Reinsurance renewal ‘will top 15%’
Australian insurers should expect rate increases at the June 30 reinsurance renewals period that are above the 15% experienced in 2010 and 2009, Munich Re has warned.
In an interview with The Australian Financial Review, Ludger Arnoldussen, the Munich Re board director responsible for Asia-Pacific and Africa, says increases for the past two years were around 15%, “and those were for small losses”.
“These recent losses are significantly larger, so I think there is potential for more.”
He says the number of natural catastrophes in Australia has more than tripled since 1980, and recent events have led to an “unusual focus on Australia at the moment”. As well as the large catastrophes, Dr Arnoldussen says there has also been an increase in small weather events.
He says the increased frequency of severe weather across Australia has prompted a closer analysis of Munich Re’s local operations.
“There’s more focus on the profitability of the Australian natural catastrophe business,” he says. “While Australia might diversify a reinsurer’s risk position, it also costs a lot of money.”
Swiss Re has also confirmed it will be “carefully analysing” the catastrophes, which could lead to a review of its modelling assumptions.
Mike Mitchell, MD and Chief Property Underwriter for Swiss Re Asia, told insuranceNEWS.com.au that significant events like the recent natural catastrophes in Australia “provide opportunities to review hard data to verify or adjust these modelling assumptions. We will be carefully analysing these latest losses to establish whether our assumptions need to be updated.”
However, ratings agency Moody’s says that globally, reinsurance pricing will remain soft as the catastrophes have not led to a significant fall or rise in either the supply of, or demand for, reinsurance.
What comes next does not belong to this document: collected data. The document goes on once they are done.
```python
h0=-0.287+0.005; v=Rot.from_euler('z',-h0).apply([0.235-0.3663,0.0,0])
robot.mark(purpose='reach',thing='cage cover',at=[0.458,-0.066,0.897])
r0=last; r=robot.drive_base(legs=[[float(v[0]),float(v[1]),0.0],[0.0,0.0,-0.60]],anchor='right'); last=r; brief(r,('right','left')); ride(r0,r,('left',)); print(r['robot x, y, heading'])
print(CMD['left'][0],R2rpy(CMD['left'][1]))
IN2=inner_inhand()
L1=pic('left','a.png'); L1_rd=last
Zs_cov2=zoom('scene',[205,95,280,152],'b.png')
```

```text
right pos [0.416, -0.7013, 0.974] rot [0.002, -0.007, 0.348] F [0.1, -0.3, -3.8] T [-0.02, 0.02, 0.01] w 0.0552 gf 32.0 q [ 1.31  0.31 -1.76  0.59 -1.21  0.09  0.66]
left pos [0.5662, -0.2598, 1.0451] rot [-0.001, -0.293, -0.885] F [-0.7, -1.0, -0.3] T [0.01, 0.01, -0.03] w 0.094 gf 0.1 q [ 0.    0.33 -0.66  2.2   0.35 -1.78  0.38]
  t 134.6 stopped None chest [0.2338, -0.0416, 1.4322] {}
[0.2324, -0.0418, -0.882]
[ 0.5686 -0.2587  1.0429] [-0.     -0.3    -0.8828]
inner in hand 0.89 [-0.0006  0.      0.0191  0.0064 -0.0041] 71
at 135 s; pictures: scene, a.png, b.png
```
Moody’s VP and Senior Credit Officer James Eck says the catastrophe events in Australia and NZ “will likely drive regional pricing higher during the renewal period, [but] such localised pockets of strength will not be enough to offset the pricing declines experienced in other peak catastrophe risk zones, such as US areas vulnerable to hurricanes and earthquake, as well as in most casualty reinsurance lines.
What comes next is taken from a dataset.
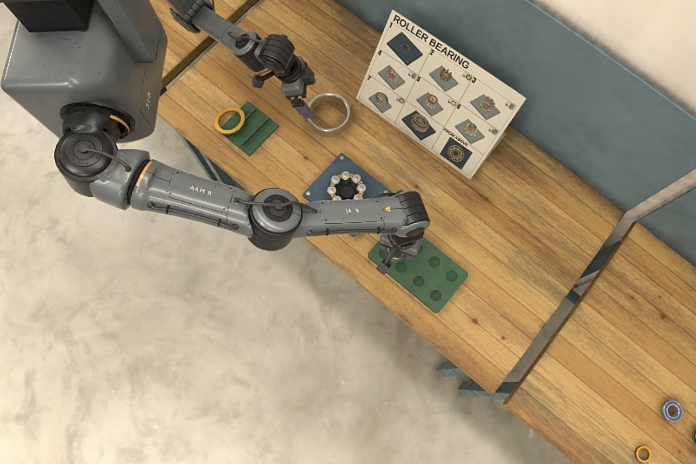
“Because Australian primary insurers have heavily reinsured their risks, and the floods and Cyclone Yasi constitute as many as five separate loss events within their reinsurance treaties, global reinsurers are likely to bear a significant proportion of the overall insured losses.”
He says some of the largest loss estimates so far from the floods lay with large, globally diversified reinsurers including Munich Re, Hannover Re, XL Group, Partner Re and Transatlantic Holdings.
In the case of Partner Re and Flagstone Reinsurance, Moody’s notes that the number and cost of events in 2010 triggered their aggregate reinsurance covers, resulting in additional losses.
But Mr Eck concludes that while the catastrophes will impact on the earnings of reinsurers, they will not affect their capital bases.